The first crumb of what will likely be a lot more previously hidden bad news came out three days after the election when the Ministry of Housing and Social Services released welfare statistics that should have been released by the end of April. The statistics for March 2009 show that for the category of "temporary assistance expected to work" the caseload increased by 49.8% between March 2008 and March 2009. The total welfare caseload is up 13.6% relative to a year earlier, and stands at the highest level since 2002. The welfare caseload has not only been increasing, but the increase has been accelerating. That was taking place in 2008 when Premier Campbell was still claiming that BC would duck the worst of the recession. It was worst yet during the election campaign when Premier Campbell was saying "Keep BC Strong". Thousands of British Columbians aren't looking at "keeping" BC strong, they just desperately want to regain their own strength.

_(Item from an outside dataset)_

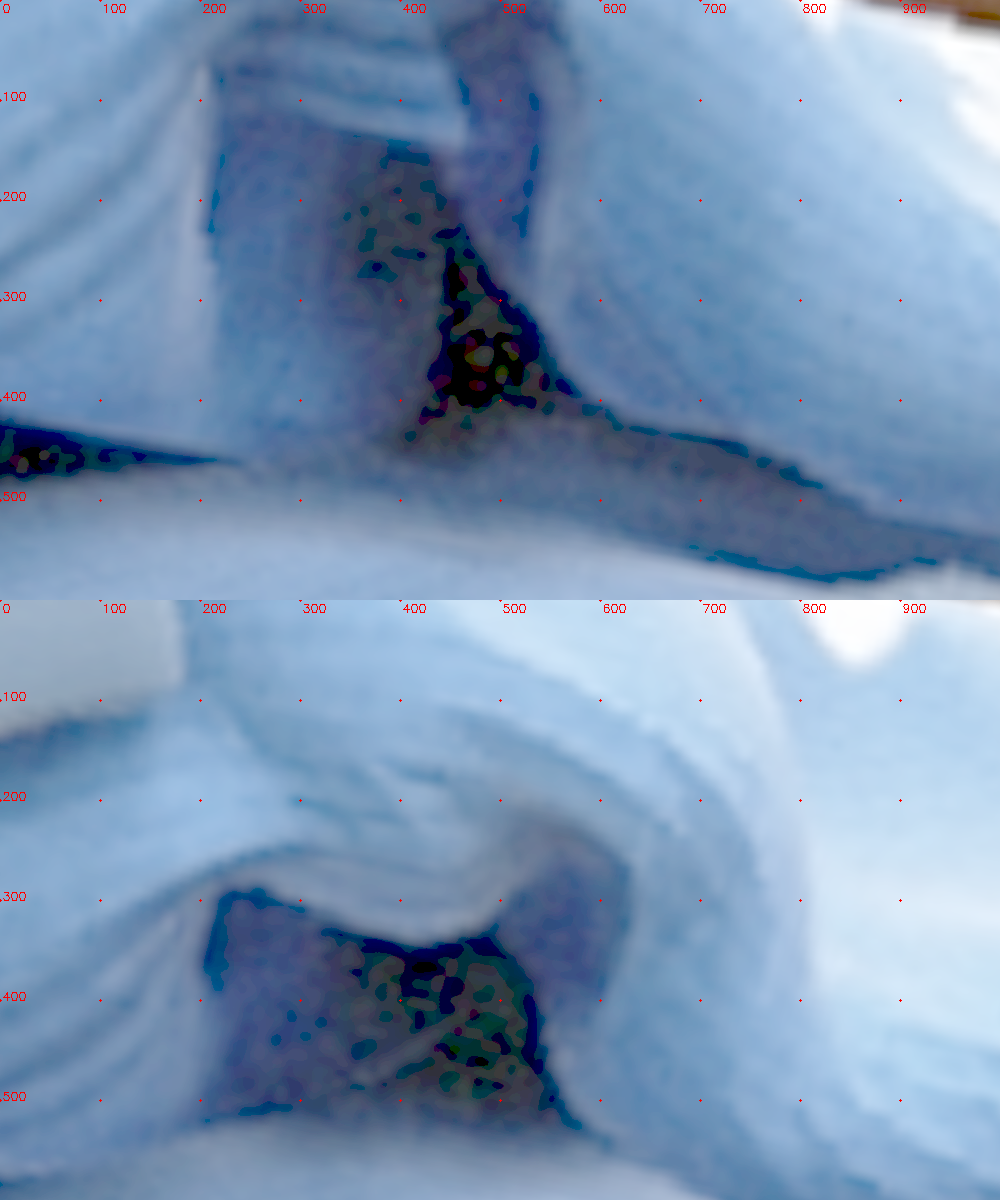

Welfare statistics are available and updated monthly on a government webpage titled: "BC Employment and Assistance Current Month Statistics". The left hand column on that page shows the release dates, the last day of the month following the month being added (e.g. March 31 for the February data) until we got to the election campaign when the government sat on the bad news until after the vote.

On the evening of March 14th I submitted a freedom of information request for emails that discuss the release of the March data. I think it is likely that someone in the Premier's Office or the Public Affairs Bureau instructed those responsible for the statistics in the Ministry of Housing and Social Services not to release the figures until after the election. The morning after my request for information was faxed to the Ministry I received a phone call telling me that the statistics had been posted to the website. I explained that my freedom of information request is not for the statistics, which I presumed would eventually appear, but for the emails discussing their release. If past experience is any indication, I won't hold my breath waiting for the letter and spirit of the Freedom of Information and Protection of Privacy Act to be honoured. Nevertheless, I think it important not to let the government get away with manipulating the release of information for its political benefit.

The welfare data are only the tip of the iceberg. No serious economist believes the figures in the Campbell government's February budget. That budget didn't pass before the Legislature was dissolved for the election; consequently, the government must call the Legislature and pass a budget before its interim spending authority is exhausted in late August or early September. That's when we'll get a glimpse at how bad things really are. Before then we'll see the audited financial statements for 2008, the Public Accounts, which will permit a comparison of what the government estimated for 2008 when the February budget was tabled and how things actually worked out.

Premier Campbell has a blank cheque for four more years, but how far he can go with that mandate depends on his ability to maintain public credibility. It is one thing to say that no economist is getting forecasts right in these tough times, but it is quite another to refuse to release critical information that the public might use in judging whether it is a matter of keeping BC strong, or struggling to return BC to strength.